Many of us deal in A/V reality on a daily basis, but after the designs are done and the systems are approved many of us love to talk “shop.” One topic that comes into conversation quite often is the “what’s next” topic. Maybe it’s in our “BIOS” to wonder what may be coming down the digital highway. Is there a new technology out there that can “make some noise” in our industry? So let’s speculate. What’s out there? What’s next? Will it buzz at InfoComm this year? Or will we have to wait?

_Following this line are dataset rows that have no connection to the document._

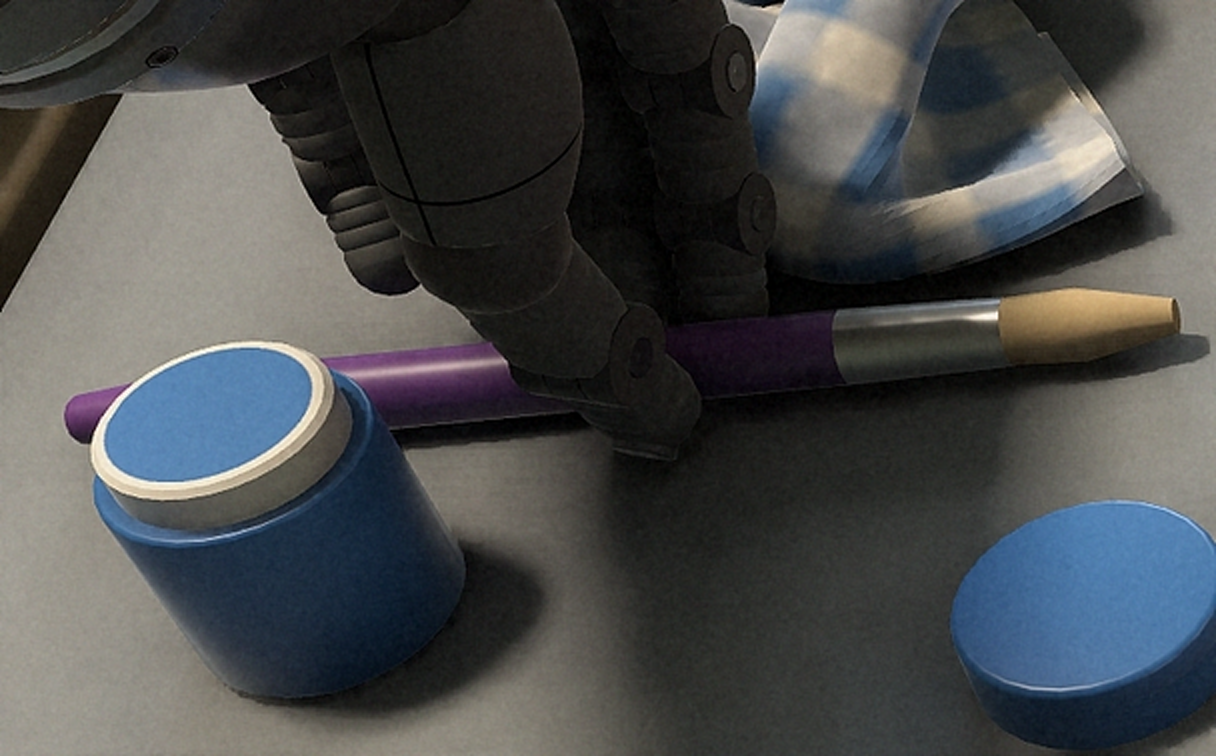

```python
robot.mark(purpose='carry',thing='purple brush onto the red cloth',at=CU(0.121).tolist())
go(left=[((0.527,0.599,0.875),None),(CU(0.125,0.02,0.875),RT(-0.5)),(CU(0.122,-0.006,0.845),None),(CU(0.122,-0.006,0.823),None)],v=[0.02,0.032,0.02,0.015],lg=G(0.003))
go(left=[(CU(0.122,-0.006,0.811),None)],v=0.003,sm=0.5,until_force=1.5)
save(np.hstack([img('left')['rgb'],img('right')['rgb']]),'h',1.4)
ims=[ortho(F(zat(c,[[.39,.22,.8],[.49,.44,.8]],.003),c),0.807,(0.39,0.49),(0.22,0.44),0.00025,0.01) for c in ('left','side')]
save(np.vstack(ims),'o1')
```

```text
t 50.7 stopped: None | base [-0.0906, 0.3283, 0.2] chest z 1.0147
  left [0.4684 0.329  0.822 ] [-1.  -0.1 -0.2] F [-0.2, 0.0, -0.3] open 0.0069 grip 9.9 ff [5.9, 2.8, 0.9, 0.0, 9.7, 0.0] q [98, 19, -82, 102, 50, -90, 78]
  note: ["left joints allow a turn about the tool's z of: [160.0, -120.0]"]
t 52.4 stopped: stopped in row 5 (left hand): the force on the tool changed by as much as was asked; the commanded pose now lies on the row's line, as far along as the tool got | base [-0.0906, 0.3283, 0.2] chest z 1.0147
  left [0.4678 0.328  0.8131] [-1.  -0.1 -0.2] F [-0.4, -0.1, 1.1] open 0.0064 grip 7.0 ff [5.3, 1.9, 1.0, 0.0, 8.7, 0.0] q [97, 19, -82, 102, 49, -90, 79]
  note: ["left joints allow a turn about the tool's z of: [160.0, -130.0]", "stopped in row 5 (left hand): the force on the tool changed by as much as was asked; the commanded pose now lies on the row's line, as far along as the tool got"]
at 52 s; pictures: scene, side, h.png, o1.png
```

One product that I feel confident about making an impact in our industry is the Microsoft Lync Room System. This product is available today with working demos being scheduled as I write. The Lync Room System (LRS) is Microsoft’s answer to a Lync-based videoconferencing experience that goes beyond laptops and mobile devices. Currently many companies use Microsoft Lync as a means of collaboration. This is done today using Lync software on laptops and mobile devices. The Lync room system now takes the Lync client and integrates it into conference room setting. In other words its prime objective is to be used by a group of people instead of a single user sitting at a PC.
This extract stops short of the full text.